1. Huge Opportunities for Growth

One of the biggest benefits of crypto investments is the growth potential. While most stocks can provide you with a moderate return on investment over time, nothing compares to crypto. New currencies come out all the time, and many of these see massive jumps in value. Even more stable options like Bitcoin and Ethereum grow at incredible rates, making it easy for beginners to make money. You do want to make sure you get a currency before investing in it, however. While the profit potential is huge, newer currencies also have a greater chance of going under.
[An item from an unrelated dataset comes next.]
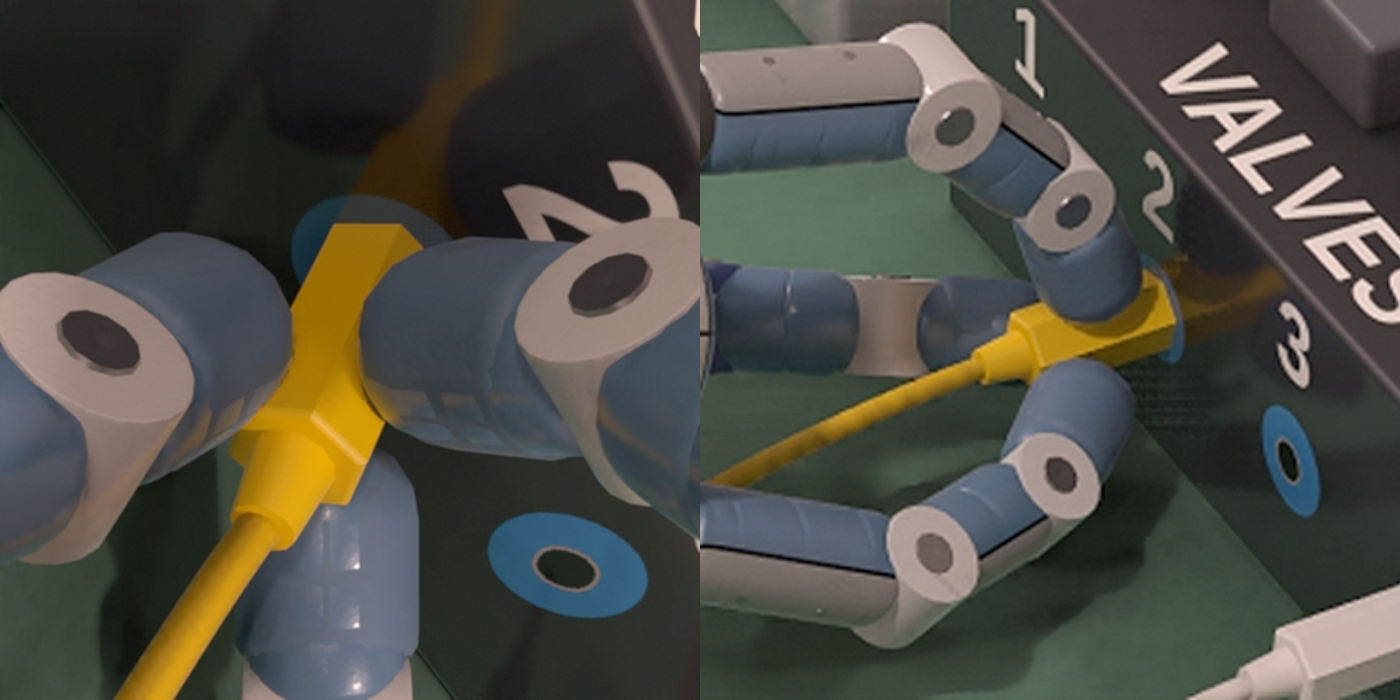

2. Options to Trade Over the Short and Long Term

Cryptocurrencies give you the option to choose between investing in the short and long term. Dips and fluctuations won’t affect your profit as much over the long term. However, profit growth also won’t be as large. On the other hand, while short-term investments allow you to bring in much returns on investment.


3. Decentralization

While the crypto market certainly sees its ups and downs, it’s not tied down to any financial institutions or political organizations. The power is in the hand of the user, so you don’t have to worry about things like fiscal policy or recessions affecting the currencies. Keep in mind that the decentralized nature of crypto also makes it tricky to track down your funds once you spend them. Ensure you know exactly where you’re sending them off to before doing so.


4. Short Processing Time

Blockchain technology makes all crypto transactions peer-to-peer. That means you don’t have to worry about lengthy wait times or financial institutions getting in the way of you sending or receiving money. Most processing time happens in a matter of seconds.


5. Investing in Cryptocurrency Made Easy

If you’re looking to invest some money in a fast-growing market, crypto is the perfect place for you to do it.